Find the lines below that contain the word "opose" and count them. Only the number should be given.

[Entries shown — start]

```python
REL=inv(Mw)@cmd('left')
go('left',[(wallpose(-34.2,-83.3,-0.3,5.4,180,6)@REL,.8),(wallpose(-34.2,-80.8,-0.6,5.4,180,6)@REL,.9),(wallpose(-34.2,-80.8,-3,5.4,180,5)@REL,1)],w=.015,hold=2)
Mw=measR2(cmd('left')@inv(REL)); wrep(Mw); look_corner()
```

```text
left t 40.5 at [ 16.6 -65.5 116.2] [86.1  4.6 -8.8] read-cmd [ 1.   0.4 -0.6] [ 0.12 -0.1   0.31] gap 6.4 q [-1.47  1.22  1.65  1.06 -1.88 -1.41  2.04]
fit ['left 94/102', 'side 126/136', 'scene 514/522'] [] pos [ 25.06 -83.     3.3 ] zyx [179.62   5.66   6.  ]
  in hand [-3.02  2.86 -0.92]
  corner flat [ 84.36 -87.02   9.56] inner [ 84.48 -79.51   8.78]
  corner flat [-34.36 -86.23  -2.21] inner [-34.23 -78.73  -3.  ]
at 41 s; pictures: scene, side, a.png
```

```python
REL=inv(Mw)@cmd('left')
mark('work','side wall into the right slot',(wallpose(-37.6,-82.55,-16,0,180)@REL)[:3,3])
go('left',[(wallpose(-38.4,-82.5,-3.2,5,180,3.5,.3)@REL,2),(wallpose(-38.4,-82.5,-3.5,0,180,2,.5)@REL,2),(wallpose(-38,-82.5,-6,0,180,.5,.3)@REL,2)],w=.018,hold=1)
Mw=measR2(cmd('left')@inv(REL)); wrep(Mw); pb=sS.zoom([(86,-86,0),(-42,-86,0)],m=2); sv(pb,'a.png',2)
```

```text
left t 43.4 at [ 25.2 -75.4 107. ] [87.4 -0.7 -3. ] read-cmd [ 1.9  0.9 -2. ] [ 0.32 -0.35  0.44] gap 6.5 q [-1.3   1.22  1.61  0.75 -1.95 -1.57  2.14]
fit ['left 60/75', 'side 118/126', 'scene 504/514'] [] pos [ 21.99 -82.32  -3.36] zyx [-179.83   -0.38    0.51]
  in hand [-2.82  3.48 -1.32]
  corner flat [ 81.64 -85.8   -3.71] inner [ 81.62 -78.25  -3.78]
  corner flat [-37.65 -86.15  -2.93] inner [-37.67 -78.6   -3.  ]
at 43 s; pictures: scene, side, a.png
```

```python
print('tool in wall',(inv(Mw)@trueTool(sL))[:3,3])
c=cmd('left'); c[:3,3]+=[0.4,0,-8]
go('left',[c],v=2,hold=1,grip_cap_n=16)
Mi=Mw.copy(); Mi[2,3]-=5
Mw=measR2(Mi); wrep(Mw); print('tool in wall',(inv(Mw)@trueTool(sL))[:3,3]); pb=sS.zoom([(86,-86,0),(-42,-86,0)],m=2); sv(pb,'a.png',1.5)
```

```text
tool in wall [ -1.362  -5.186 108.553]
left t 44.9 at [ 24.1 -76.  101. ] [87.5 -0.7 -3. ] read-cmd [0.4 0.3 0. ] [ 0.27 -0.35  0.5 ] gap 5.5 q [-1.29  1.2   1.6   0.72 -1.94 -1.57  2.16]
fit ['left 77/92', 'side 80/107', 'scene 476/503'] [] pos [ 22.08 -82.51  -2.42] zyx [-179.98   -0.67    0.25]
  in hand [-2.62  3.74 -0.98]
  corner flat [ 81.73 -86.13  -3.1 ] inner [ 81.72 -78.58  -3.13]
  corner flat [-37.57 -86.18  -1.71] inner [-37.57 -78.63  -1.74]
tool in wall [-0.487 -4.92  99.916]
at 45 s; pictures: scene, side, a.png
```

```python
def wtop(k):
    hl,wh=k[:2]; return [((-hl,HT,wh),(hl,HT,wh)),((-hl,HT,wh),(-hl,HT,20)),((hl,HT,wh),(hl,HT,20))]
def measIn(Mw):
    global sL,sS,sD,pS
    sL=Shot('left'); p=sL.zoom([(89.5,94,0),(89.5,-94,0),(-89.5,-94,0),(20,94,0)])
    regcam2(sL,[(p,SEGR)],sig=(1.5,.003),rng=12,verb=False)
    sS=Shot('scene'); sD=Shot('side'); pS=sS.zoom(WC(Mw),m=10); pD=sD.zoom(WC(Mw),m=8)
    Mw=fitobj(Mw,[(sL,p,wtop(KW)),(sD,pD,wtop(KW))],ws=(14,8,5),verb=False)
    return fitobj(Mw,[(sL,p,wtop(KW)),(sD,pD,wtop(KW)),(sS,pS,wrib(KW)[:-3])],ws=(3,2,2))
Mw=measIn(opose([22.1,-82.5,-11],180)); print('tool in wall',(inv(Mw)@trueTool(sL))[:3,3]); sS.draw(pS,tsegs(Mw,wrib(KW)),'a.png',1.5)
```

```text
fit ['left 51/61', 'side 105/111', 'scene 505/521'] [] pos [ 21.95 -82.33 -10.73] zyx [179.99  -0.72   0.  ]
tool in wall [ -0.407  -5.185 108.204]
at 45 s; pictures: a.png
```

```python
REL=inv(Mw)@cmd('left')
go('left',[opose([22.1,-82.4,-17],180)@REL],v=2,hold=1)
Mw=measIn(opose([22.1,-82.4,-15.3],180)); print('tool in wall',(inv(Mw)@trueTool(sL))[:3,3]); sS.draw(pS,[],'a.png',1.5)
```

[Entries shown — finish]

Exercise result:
3